FIG. 15 is a flow chart illustrating a method used to execute the plug-in engine used to detect a recipient identifier and to generate a selection input from a plurality of recipient identifiers, according to an example embodiment.

FIG. 16 is a flowchart illustrating a method used to execute an operation to format a selection input for transmission, according to an example embodiment.

FIG. 17 is a flowchart describing a method used to execute operation that extracts a recipient identifier from a payment request, according to an example embodiment.

FIG. 18 is a flowchart illustrating a method used to execute an operation that determines whether or not a payment request data is valid, according to an example embodiment.

FIG. 19 is a flowchart illustrating a method used to execute an operation that determines whether or not the payment request data is valid using a sender Internet Protocol (IP) address, according to an example embodiment.

FIG. 20 is a flowchart illustrating a method used to execute an operation that requests sender information, according to an example embodiment.

FIG. 21 is a flowchart illustrating a method used to execute an operation that requests recipient information, according to an example embodiment.

FIG. 22 is a diagram of a recipient account data packet, according to an example embodiment.

FIG. 23 is a flowchart illustrating a method used to execute an operation that determines whether or not funds exist for the transaction to move forward, according to an example embodiment.

FIG. 24 is a flowchart illustrating a method used to execute an operation executed that actually transfers funds to the recipient of funds, according to an example embodiment.

FIG. 25 is an example Relational Data Schema (RDS) that may reside as a part of an account database, according to an example embodiment.
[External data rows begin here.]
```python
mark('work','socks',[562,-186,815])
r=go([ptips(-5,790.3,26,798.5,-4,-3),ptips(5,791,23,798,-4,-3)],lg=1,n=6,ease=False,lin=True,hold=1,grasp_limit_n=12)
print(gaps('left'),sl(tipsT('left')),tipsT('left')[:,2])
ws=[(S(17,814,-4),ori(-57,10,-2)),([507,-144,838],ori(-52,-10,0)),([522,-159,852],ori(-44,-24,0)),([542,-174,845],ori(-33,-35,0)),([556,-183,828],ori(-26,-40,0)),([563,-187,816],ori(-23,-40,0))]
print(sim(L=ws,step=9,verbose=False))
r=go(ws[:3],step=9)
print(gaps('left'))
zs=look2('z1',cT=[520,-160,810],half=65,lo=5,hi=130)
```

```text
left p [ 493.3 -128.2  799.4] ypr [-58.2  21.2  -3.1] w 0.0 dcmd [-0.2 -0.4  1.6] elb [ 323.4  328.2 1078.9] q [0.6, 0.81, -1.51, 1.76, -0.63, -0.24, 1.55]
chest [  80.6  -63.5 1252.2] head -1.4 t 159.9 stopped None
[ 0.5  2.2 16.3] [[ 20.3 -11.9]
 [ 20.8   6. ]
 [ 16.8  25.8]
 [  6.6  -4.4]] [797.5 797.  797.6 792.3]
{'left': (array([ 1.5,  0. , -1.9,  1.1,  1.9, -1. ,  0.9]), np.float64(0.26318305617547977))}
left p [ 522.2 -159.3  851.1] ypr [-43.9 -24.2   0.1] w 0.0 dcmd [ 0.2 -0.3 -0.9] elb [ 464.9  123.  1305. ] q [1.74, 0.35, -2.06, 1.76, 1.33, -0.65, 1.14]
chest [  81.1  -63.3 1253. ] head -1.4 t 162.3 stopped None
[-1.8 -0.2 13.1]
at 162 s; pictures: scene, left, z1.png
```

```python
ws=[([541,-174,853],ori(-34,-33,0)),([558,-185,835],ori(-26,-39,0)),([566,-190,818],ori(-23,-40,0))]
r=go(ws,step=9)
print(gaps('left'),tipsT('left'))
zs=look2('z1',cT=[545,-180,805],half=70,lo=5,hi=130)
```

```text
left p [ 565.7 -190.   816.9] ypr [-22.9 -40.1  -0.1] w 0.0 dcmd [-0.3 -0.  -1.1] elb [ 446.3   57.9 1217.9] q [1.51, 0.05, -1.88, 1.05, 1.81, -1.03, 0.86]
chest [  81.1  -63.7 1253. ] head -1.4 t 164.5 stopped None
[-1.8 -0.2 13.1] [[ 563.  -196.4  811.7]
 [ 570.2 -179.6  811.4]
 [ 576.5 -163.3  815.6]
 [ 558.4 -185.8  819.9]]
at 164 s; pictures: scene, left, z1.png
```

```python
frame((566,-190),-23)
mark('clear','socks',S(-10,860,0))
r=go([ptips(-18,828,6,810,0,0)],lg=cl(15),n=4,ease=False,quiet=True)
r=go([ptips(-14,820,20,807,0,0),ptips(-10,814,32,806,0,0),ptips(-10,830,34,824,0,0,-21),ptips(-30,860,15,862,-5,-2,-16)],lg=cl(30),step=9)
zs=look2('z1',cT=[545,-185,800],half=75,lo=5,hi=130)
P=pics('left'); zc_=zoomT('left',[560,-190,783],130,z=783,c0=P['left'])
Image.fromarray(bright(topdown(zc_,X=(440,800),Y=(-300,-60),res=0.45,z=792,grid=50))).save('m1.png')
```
FIG. 26 shows a diagrammatic representation of a machine in the form of a computer system, according to an example embodiment.

DETAILED DESCRIPTION

Example methods and systems are disclosed to select an e-mail address as it may appear on the Interface for an Internet-utilizing application for the purpose of sending money to this address. In the following description, for purposes of explanation, numerous specific details are set forth to provide a thorough understanding of example embodiments. It will be evident, however, to one skilled in the art that the present invention may be practiced without these specific details.

In some example embodiments, a system and method is illustrated that allows a sender of funds to select an e-mail address, and to send funds to the owner of the e-mail address. A sender of funds may be a user of an Internet-utilizing application who desires to send funds to an owner of an e-mail address. Internet-utilizing applications may include any application (e.g., a Web browser, e-mail client, or Web-based e-mail) that can display executable Web links, in the form of, for example, e-mail addresses. These executable Web links may be executed via the use of some type of input device such as a mouse, light pen, keyboard, or other suitable input device.

Some example embodiments may include, the use of a plug in or other helper application that may be used in conjunction with a Internet-utilizing application. This plug in may utilize technologies including Asynchronous Javascript And eXtensible Markup Language (XML) (collectively referenced as AJAX), Dynamic Hyper Text Markup Language (DHTML), a Java Applet, Java Script, Visual Basic Script, XML, HTML, FLASH™, or some other suitable technology that allows an application to run within the context of another Internet utilizing application. Some example embodiments may include the use of a stand alone application in lieu of a plug in utilizing one or more of the above referenced technologies.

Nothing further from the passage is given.